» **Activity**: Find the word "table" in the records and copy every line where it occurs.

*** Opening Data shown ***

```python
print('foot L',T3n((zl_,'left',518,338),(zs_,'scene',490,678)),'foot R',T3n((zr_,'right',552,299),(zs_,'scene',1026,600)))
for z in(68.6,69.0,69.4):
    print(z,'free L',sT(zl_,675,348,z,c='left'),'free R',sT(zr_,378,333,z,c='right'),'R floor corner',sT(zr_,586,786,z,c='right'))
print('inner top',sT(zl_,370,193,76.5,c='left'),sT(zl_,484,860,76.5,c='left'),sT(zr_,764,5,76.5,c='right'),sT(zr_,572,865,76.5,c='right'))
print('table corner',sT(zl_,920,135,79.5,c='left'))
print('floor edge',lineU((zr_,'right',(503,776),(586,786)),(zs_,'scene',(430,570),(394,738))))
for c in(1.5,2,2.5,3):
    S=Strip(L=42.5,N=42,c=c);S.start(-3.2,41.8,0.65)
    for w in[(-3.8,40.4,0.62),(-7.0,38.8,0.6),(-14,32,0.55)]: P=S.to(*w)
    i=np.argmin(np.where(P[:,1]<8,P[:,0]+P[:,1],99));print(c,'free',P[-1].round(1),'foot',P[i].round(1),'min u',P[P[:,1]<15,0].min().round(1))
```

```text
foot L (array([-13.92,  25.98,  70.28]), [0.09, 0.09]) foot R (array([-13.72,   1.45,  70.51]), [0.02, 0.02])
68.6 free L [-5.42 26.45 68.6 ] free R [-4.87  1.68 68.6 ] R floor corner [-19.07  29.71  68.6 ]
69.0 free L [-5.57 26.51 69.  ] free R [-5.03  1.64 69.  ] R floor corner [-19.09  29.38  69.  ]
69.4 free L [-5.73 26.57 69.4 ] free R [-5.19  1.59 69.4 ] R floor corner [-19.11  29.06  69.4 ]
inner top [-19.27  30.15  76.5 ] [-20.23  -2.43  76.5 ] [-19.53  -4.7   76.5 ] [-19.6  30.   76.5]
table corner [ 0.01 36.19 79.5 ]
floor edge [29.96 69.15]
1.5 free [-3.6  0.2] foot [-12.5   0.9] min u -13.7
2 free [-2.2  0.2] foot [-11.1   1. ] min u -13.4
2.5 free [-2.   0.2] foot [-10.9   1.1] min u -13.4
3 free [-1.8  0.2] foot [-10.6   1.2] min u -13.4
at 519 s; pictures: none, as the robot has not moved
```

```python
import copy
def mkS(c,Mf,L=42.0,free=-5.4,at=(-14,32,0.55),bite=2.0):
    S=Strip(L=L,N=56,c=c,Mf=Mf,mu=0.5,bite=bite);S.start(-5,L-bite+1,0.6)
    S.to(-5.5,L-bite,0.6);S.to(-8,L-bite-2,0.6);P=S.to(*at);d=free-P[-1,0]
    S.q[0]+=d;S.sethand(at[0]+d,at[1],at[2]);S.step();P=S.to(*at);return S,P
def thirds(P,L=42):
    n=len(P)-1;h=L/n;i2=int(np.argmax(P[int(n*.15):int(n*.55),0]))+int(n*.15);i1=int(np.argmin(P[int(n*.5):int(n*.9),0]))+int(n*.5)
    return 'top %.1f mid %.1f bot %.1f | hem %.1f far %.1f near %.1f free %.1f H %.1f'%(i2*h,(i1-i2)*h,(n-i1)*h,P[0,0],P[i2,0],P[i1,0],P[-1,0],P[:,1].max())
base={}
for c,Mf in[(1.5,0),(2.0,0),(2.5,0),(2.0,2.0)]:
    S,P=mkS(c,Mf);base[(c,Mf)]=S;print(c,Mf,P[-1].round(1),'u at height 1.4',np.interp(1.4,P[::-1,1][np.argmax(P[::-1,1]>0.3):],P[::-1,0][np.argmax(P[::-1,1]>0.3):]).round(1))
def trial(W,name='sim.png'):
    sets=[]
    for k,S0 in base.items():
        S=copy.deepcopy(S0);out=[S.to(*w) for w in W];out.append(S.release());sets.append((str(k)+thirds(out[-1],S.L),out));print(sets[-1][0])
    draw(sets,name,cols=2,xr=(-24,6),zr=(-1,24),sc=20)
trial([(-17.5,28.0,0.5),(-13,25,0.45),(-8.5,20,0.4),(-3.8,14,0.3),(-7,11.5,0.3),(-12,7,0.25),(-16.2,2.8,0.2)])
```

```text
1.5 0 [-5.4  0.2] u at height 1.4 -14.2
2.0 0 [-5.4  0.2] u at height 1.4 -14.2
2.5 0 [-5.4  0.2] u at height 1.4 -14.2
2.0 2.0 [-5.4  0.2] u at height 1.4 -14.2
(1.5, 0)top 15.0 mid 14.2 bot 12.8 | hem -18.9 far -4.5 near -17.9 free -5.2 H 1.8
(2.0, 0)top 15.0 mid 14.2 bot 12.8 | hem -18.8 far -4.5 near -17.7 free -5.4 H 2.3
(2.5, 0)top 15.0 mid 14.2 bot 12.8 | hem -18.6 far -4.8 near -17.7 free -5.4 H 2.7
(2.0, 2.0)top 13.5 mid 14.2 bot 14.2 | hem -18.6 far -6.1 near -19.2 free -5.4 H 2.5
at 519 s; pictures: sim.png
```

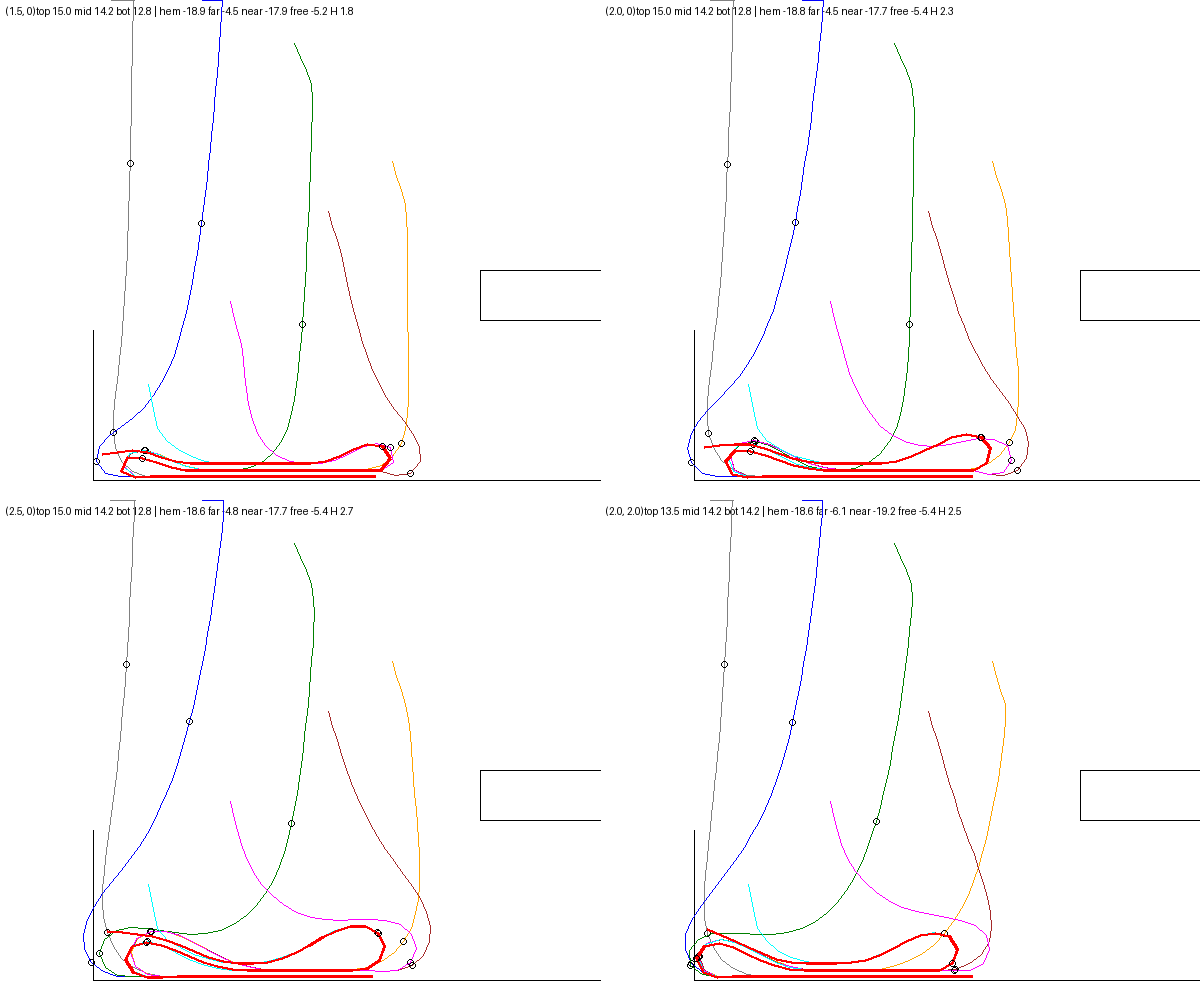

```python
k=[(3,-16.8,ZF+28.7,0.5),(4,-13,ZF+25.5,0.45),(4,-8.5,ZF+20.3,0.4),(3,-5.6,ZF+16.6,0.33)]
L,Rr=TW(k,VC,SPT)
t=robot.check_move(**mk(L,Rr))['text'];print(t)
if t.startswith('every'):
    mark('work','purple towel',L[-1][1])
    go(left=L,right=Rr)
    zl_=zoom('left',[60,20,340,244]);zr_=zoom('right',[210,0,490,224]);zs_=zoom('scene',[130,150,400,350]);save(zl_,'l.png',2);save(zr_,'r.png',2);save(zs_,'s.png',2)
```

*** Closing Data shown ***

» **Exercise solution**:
print('table corner',sT(zl_,920,135,79.5,c='left'))
table corner [ 0.01 36.19 79.5 ]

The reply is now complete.